In Dame Fortune, RJD2 engineers a set of compulsions that similarly evolve before you, and while no boundary is pushed here, his acute sense of sonic craftsmanship shows no sign of depreciating. “The Roaming Hoard”, in another producer’s hands, would seem cluttered and overindulgent, but here RJD2 manages to let the track’s electro-funk freneticism run amok without compromising the beat’s focus. “We Come Alive”, another album highpoint, spotlights a breathy nu-soul vocal from Son Little and contains one of the LP’s most resplendent melodies: “Diamonds flashing all in my eyes / Diamonds flashing all in my eyes,” Little repeats, a tinkling piano and so-close-it-must-be-real drum beat lofting him along, and it seems that Rihanna’s quixotic heroine from “Diamonds” – “We’re beautiful like diamonds in the sky” – is staring him down from across the room. Meanwhile, “A New Theory” blasts from start to finish like a junkyard rocket wheezing its way through the stratosphere.
But RJD2’s unique beat-making prowess comes out most audibly in two tracks from the album’s first act, namely “The Sheboygan Left” and “Peace of What”. In the former, just like Kanye’s “Feedback”, a prevailing beat-impulse rides through seemingly dissimilar compositional sections.
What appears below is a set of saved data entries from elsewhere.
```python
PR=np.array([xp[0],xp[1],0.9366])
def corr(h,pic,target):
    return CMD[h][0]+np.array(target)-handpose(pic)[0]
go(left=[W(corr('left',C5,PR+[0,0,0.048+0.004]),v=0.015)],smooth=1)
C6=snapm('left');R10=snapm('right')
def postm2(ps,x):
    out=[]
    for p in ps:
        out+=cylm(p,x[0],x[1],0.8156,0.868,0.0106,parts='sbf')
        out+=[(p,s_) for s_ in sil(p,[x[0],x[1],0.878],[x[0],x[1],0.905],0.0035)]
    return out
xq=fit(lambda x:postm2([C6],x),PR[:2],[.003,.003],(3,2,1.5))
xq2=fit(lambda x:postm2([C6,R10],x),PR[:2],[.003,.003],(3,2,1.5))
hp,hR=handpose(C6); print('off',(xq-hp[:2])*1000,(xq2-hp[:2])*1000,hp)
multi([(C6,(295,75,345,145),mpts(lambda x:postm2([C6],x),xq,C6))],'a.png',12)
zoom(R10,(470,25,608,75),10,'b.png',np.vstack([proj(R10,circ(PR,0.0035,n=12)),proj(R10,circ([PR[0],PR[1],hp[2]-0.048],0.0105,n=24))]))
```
The track begins with a stuttering, organ-drum exchange that feels like a preamble to something bigger, something grand and explosive, but it’s unclear what that something is. Then, the chorus hits and this something manifests all at once: a roof-lifting eruption of brass, choral flourishes, and furious snare crashes that seems to institute a new volume threshold for the LP as a whole. While this preamble and chorus seem to be sonically mismatched, RJD2 ties them together with a common instrumental foundation that gives the track a subtle unity.
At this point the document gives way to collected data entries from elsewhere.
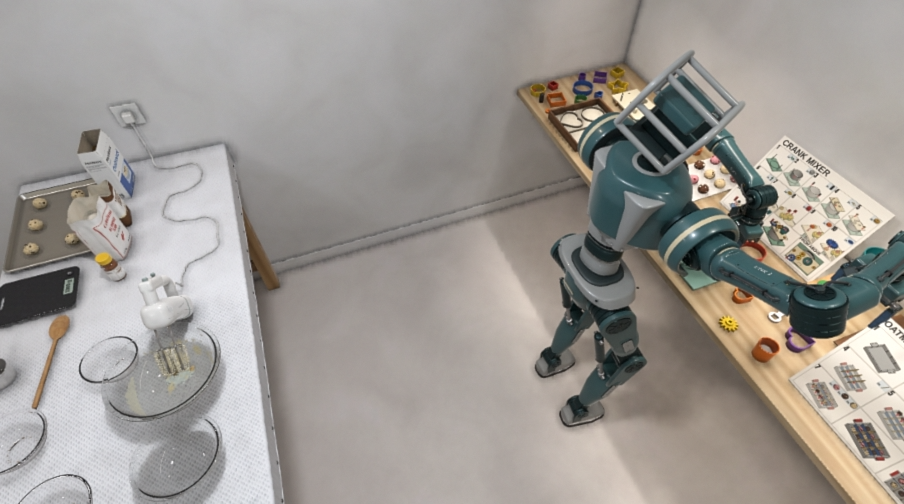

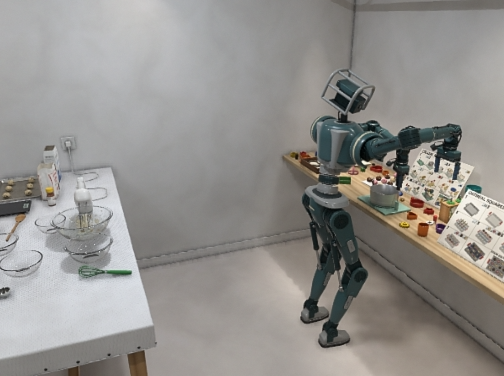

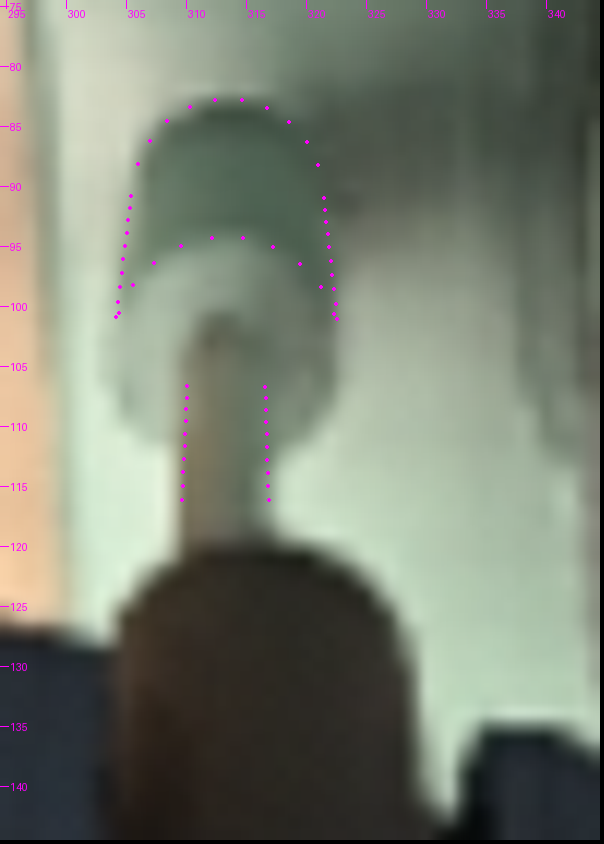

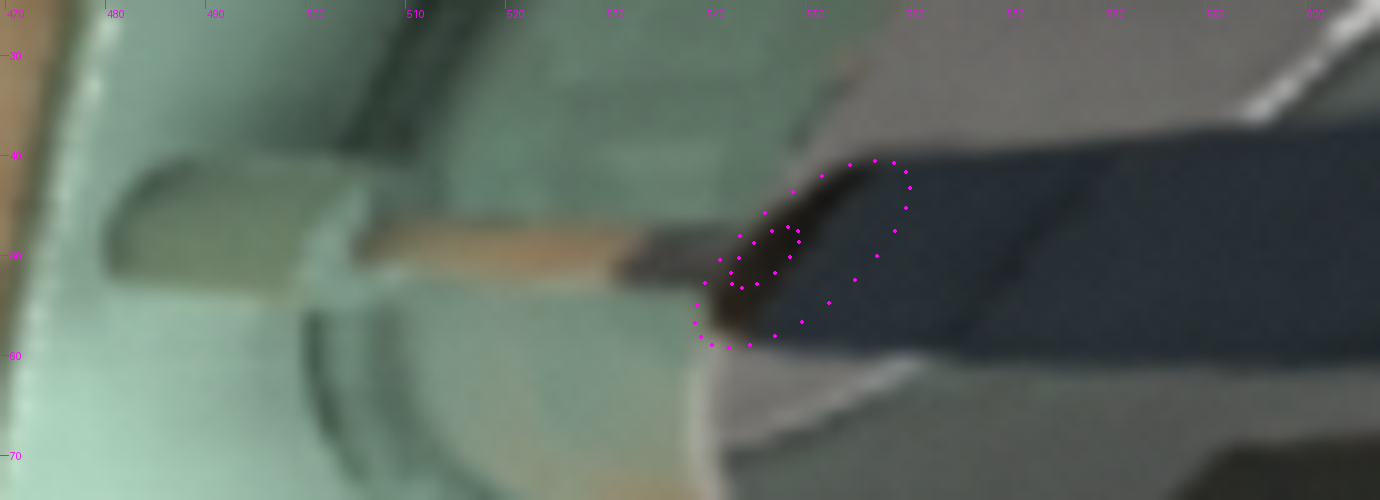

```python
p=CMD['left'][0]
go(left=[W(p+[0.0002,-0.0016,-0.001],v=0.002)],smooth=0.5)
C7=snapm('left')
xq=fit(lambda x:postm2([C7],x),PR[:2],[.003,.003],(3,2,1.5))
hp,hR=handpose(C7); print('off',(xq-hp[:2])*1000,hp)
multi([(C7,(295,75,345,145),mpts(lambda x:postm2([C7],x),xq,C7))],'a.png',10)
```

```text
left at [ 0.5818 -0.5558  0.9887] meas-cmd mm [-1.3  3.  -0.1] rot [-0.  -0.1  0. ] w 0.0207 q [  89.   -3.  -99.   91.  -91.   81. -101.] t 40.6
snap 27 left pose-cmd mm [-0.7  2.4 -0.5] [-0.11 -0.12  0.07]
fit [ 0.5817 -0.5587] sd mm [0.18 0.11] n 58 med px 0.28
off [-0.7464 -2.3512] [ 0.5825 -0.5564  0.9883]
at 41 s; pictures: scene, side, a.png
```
“Peace of What”, on the other hand, lifts its beat from history. The track’s orchestral bombast and sonic ambition recall Curtis Mayfield’s 1970 classic “Move On Up”, a nine minute soul masterwork that closes with nearly six minutes of instrumental freestyling. These final six minutes are saturated with various funk solos and percussive skirmishes, but it’s the insistent beat that pushes the track past the standard three-minute mark, that almost refuses to let it come to an end. This beat seems to plead out loud: keep me going, urge me onward, don’t let me rest for I have much more to say. With “Touch the Sky”, Kanye answered this plea literally, sampling “Move on Up” and turning it into a paean for artistic ambition. With “Peace of What”, RJD2 answers it figuratively, crafting a contemporary echo of the song that uses impassioned soul vocals and punchy orchestration to tell a story of racial unrest. The beat of “Move on Up” is present in both of these songs — manifest in one and latent in the other. It’s a beat that lives on, like all beats, constant and eager to take new shapes.